Speakers: Marta García Larriu and Bruno Moraes Cabral
Marta García Larriu is the founder of Another Way, an association that promotes new perspectives and narratives for a sustainable future. Through it, she informs, educates, and raises awareness about the climate crisis and other challenges aligned with the Sustainable Development Goals. She leads the Another Way Film Festival on sustainable progress, alongside film cycles, training in green audiovisual production, and narrative-shifting projects. An economist by training, Marta has over fifteen years of experience as an independent producer (“Madre”, Goya winner, Oscar nominee), working with directors like Costa-Gavras and Gilles Paquet-Brenner. She has lived in NY, Buenos Aires, and Panama, and writes and speaks on cinema and sustainability.

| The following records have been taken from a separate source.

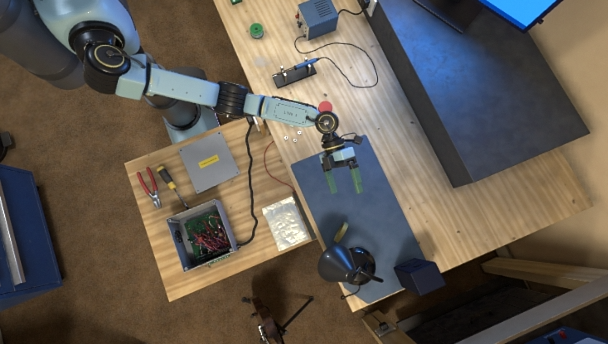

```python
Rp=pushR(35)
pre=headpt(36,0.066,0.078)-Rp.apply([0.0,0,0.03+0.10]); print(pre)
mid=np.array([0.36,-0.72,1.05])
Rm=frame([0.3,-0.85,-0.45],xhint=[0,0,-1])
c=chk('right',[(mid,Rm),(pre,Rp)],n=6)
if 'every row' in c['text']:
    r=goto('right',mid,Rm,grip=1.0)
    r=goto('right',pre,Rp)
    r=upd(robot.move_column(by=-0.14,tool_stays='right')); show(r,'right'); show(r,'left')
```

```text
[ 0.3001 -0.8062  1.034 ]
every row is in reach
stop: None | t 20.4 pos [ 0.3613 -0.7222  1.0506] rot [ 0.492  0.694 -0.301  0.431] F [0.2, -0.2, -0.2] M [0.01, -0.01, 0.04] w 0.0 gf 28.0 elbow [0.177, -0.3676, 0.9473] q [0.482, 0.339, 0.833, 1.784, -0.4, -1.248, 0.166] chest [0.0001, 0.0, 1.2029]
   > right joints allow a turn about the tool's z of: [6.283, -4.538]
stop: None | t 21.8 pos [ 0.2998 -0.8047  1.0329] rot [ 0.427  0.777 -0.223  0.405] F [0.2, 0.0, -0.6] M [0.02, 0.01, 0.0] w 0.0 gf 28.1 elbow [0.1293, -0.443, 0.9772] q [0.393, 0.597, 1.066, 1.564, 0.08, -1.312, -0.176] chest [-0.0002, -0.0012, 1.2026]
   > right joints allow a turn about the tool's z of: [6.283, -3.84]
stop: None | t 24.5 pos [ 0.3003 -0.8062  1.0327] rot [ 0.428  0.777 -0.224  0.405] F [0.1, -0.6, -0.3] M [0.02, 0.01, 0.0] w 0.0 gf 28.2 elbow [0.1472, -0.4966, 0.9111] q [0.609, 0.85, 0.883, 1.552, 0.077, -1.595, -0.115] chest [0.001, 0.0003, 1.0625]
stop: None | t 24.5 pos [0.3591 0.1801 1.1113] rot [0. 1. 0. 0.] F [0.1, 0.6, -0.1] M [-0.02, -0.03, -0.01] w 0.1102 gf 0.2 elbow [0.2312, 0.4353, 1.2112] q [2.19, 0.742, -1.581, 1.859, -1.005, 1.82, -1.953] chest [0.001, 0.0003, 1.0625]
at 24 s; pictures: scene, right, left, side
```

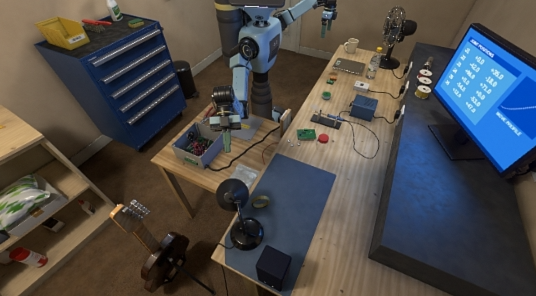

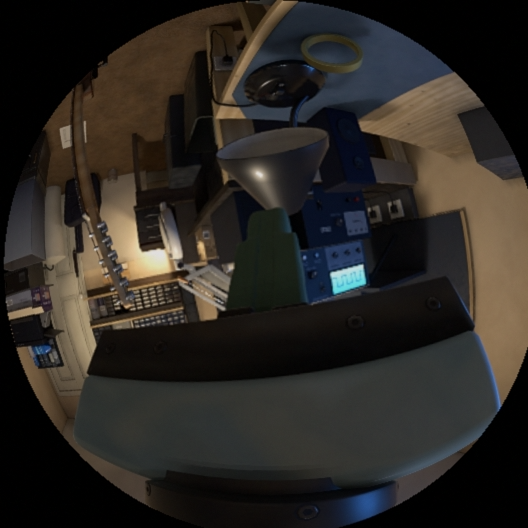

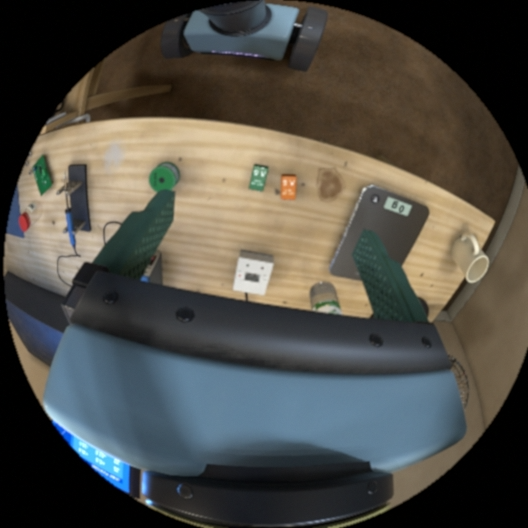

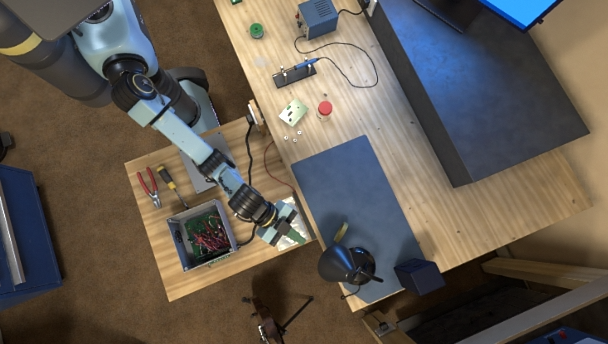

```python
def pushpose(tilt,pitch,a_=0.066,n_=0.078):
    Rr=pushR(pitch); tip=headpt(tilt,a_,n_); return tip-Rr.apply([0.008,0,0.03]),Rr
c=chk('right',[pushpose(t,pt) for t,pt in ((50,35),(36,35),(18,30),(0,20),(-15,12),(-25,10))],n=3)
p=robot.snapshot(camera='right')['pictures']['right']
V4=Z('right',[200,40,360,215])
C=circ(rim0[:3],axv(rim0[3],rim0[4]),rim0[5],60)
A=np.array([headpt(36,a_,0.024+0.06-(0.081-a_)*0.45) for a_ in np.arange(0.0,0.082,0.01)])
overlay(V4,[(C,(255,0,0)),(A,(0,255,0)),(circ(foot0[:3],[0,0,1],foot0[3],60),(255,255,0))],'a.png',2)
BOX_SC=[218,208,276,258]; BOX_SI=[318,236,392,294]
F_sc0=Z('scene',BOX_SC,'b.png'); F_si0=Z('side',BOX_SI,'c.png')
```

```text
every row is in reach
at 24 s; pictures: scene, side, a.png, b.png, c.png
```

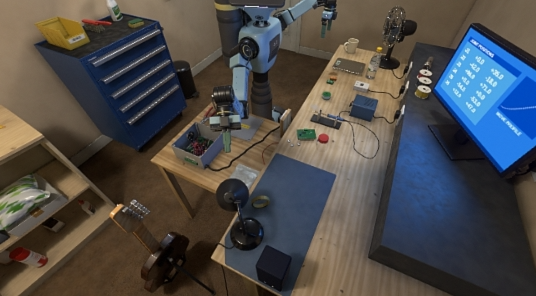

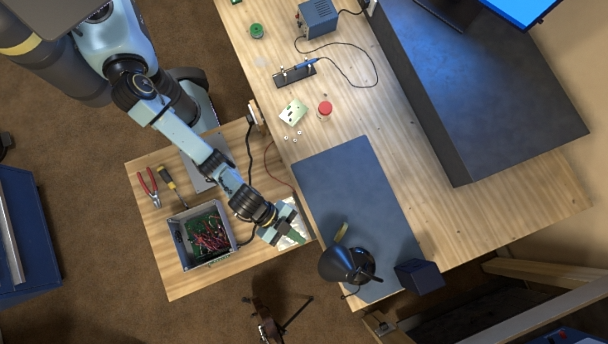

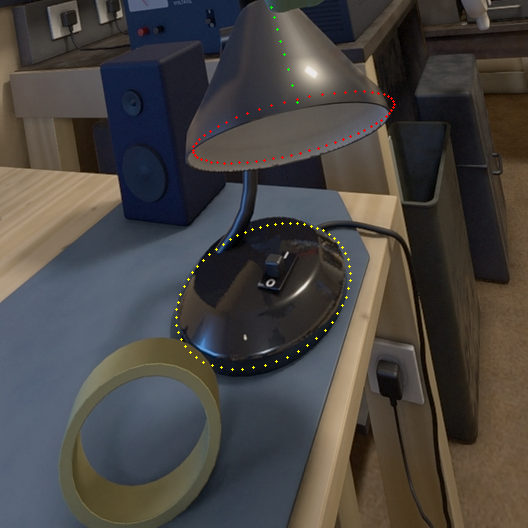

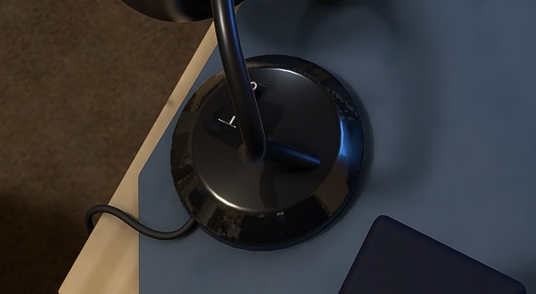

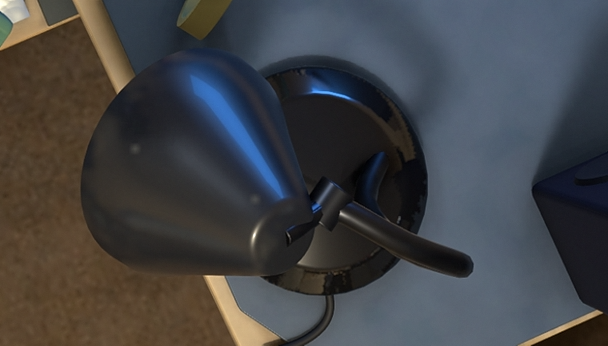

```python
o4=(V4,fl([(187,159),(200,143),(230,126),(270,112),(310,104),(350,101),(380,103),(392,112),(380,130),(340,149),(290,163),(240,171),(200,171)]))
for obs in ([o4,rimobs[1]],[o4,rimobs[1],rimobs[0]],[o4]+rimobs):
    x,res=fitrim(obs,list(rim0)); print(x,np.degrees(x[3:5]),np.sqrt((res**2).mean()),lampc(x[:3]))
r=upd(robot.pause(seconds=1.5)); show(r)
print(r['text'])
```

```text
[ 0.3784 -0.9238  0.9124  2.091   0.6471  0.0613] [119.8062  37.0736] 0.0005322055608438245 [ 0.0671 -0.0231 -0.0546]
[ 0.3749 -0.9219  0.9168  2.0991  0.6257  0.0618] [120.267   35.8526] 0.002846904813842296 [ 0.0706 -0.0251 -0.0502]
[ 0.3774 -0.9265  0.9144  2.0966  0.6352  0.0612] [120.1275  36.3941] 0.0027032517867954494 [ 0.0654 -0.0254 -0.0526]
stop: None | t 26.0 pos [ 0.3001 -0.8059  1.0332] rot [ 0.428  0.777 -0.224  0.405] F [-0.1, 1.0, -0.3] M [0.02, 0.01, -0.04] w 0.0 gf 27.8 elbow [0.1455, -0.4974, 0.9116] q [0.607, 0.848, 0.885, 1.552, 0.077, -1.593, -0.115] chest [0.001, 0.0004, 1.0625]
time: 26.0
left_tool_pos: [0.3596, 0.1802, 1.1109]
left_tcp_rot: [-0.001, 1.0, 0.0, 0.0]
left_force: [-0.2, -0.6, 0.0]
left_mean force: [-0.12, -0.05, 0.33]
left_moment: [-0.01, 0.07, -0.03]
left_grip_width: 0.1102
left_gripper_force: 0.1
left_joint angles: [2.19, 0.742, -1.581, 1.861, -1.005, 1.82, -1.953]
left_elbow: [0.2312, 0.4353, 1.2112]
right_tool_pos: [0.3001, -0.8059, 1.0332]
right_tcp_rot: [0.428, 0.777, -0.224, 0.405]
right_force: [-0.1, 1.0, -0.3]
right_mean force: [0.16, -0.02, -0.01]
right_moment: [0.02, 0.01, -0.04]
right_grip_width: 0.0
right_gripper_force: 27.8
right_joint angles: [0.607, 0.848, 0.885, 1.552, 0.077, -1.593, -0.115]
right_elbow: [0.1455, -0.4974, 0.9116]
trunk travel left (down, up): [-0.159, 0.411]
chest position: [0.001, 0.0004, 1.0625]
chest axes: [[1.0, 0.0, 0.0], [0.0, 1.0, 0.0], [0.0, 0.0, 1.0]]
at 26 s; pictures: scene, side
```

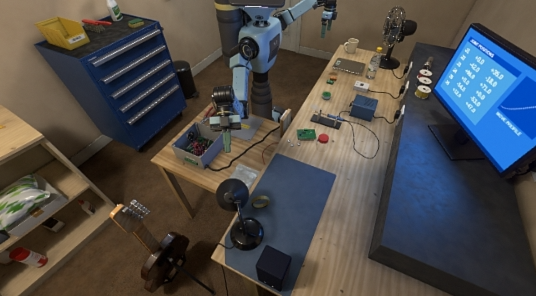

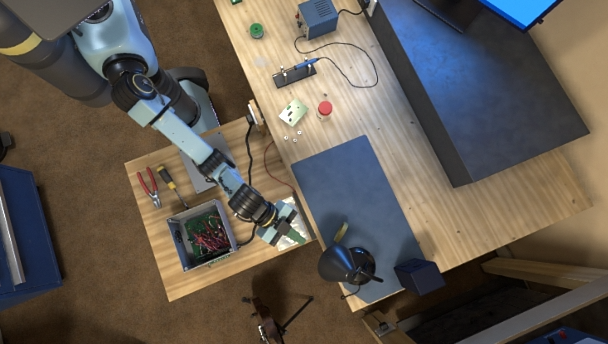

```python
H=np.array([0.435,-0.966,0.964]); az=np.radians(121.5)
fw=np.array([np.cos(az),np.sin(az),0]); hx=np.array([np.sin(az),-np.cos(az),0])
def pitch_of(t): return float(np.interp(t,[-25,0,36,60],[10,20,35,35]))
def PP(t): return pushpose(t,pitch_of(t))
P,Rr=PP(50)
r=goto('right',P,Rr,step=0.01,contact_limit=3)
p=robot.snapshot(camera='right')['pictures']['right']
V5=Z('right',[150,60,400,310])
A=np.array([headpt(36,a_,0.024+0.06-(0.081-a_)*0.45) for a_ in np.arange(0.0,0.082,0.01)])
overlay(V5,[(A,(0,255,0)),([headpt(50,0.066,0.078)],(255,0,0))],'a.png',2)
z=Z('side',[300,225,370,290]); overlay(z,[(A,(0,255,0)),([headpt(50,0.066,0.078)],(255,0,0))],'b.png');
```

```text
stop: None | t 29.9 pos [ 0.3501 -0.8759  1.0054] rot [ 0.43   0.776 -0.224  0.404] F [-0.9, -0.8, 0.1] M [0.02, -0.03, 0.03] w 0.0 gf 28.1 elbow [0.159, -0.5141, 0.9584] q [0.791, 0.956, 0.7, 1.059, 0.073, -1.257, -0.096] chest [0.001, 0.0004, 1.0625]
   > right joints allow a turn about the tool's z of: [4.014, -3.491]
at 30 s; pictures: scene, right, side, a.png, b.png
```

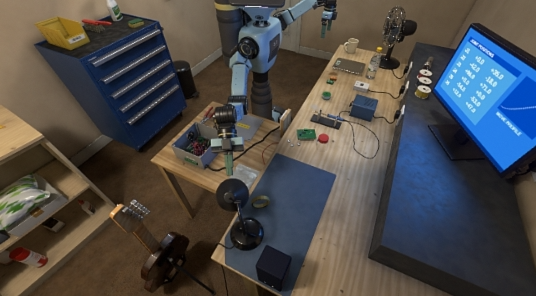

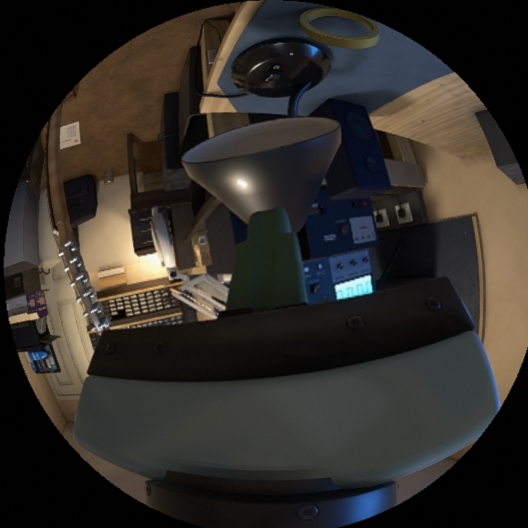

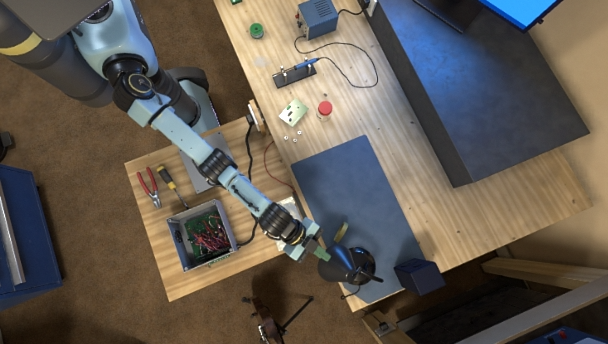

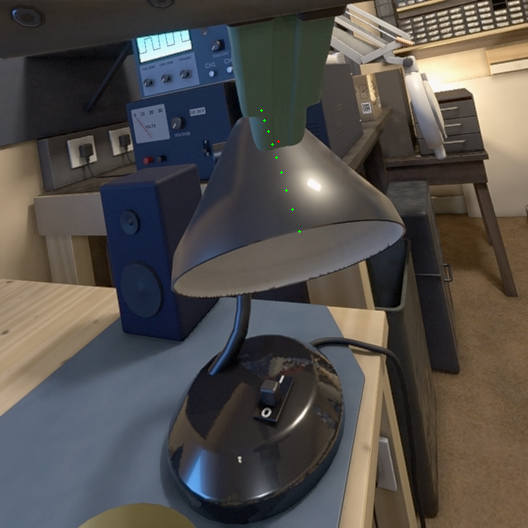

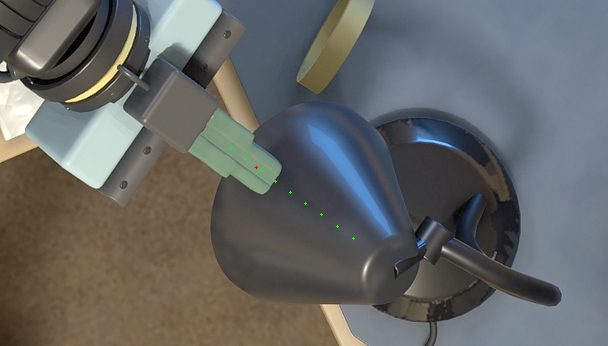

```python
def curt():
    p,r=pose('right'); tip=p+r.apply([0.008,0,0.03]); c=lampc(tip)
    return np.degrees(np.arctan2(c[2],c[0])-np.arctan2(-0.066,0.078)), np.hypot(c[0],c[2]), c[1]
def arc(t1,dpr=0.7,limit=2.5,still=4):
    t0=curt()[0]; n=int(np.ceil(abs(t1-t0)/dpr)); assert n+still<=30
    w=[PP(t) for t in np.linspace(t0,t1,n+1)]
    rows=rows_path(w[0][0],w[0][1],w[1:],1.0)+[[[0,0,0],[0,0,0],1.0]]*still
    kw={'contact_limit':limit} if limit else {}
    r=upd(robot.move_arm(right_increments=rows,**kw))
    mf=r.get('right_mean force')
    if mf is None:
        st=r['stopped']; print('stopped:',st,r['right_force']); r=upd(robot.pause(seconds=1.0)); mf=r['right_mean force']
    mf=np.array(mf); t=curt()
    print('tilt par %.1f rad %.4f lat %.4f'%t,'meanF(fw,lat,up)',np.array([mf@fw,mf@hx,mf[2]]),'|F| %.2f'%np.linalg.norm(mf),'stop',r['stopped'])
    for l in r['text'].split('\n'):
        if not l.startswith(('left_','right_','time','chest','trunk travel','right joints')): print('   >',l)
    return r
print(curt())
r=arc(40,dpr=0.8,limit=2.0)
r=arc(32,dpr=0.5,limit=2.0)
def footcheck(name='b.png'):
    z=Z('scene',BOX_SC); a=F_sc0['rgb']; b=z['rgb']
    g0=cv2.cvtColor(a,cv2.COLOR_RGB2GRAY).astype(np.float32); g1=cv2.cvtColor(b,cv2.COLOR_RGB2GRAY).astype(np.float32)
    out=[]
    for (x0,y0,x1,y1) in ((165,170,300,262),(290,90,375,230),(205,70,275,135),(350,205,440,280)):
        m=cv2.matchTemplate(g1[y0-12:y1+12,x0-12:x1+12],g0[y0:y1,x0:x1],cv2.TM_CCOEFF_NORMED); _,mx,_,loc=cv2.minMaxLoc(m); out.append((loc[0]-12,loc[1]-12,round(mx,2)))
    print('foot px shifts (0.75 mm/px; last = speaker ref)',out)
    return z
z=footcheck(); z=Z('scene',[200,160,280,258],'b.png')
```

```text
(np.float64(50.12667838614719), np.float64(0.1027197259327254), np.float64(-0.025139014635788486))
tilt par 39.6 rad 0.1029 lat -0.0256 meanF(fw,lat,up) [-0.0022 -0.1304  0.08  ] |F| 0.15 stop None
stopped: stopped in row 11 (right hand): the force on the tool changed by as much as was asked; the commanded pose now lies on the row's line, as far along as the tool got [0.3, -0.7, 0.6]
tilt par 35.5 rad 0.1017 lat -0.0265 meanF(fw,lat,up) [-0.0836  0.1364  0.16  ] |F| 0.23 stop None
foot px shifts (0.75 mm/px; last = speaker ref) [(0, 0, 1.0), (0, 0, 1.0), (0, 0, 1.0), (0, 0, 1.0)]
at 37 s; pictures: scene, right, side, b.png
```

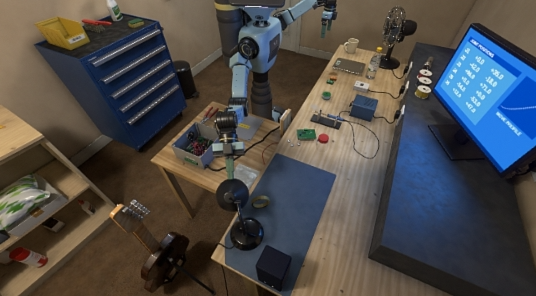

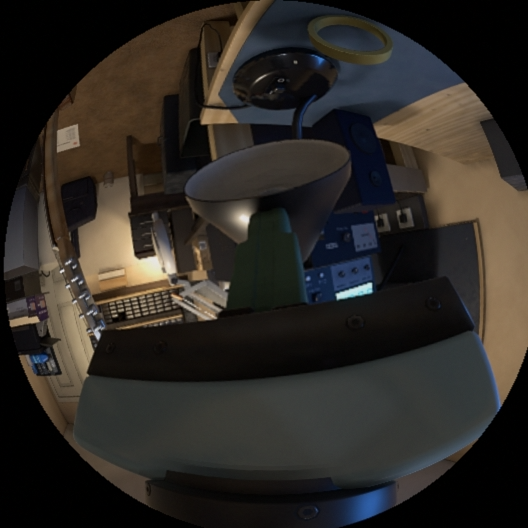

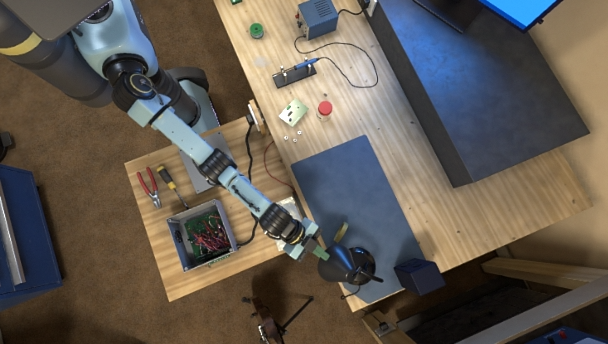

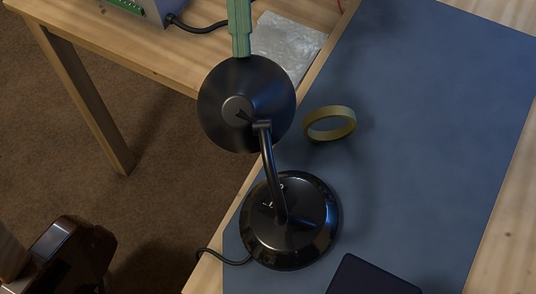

Bruno Moraes Cabral founded Garden Films in 2011, where he produced and directed educational, institutional, and documentary films. Among others, he produced the award-winning documentary “Praxis”, historical series for RTP, and Claudio Carbone's “Hasta que Muera el Sol”, which screened at more than 40 international festivals. In 2020, he founded Wonder Maria Filmes with Andréia Nunes, Fernanda Polacow, and João Nuno Pinto, where he also develops fiction projects, with a special focus on Brazil and Africa. He produced “Big Bang Henda”, by Fernanda Polacow, “As Fado Bicha” by Justine Lemahieu, the “Porta Premium” series by Tota Alves for RTP, among others. João Nuno Pinto's feature film “18 Buracos Para o Paraíso” (18 Holes to Paradise) is the first Portuguese project to be certified Green Film, premiering this year in Thessaloniki and Mar del Plata.